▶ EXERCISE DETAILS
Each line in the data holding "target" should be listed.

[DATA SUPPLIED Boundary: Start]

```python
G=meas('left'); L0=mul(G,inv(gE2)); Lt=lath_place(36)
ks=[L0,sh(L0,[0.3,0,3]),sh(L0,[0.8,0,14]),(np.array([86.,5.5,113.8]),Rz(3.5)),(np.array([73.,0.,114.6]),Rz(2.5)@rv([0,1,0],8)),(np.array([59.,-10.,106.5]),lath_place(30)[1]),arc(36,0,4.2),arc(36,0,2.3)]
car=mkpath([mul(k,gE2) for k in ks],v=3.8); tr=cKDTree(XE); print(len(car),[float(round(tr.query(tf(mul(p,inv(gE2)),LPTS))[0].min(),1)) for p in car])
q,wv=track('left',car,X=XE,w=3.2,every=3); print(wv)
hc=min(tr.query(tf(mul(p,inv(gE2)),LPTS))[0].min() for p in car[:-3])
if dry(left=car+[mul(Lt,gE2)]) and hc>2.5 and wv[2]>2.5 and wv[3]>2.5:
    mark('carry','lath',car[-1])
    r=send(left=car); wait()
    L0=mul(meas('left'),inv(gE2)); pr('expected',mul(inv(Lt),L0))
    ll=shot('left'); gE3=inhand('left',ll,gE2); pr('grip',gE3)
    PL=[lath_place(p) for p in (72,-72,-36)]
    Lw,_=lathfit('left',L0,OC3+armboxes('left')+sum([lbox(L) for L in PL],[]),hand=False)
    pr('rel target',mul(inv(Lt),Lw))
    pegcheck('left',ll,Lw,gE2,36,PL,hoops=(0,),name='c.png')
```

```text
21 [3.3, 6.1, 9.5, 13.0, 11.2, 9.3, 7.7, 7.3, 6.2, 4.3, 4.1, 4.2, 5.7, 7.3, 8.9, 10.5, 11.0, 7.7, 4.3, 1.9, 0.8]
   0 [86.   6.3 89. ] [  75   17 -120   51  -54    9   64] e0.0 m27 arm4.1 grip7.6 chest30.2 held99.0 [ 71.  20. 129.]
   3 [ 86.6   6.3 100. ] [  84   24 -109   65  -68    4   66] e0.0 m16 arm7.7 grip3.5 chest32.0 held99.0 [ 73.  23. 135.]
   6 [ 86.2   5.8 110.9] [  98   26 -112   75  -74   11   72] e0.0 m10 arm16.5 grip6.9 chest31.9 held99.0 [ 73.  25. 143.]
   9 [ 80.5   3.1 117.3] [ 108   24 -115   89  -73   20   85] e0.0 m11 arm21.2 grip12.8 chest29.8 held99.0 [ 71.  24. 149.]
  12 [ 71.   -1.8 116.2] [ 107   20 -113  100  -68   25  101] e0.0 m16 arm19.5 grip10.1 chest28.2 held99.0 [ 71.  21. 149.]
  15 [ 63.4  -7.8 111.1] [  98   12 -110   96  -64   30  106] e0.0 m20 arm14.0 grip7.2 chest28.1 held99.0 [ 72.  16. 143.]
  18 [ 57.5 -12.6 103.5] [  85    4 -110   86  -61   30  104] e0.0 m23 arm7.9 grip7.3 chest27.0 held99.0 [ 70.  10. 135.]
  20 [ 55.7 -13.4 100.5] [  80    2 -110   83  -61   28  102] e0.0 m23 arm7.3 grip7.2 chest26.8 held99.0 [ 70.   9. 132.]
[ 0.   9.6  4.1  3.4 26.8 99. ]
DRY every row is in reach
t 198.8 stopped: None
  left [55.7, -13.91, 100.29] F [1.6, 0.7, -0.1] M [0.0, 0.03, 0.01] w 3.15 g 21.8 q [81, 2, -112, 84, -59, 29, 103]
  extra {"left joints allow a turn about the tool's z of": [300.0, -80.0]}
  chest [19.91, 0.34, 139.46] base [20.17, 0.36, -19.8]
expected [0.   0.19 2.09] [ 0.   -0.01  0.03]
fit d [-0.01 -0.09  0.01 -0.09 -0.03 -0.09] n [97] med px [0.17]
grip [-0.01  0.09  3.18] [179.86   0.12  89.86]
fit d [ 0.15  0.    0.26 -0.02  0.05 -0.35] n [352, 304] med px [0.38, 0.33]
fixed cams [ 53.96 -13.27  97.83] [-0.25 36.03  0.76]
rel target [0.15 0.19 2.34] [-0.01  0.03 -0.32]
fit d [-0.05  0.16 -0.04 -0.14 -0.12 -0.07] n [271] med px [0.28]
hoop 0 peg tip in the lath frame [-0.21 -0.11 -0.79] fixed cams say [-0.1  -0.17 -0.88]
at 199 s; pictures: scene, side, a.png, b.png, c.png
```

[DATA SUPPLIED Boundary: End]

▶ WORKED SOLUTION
    pr('rel target',mul(inv(Lt),Lw))
rel target [0.15 0.19 2.34] [-0.01  0.03 -0.32]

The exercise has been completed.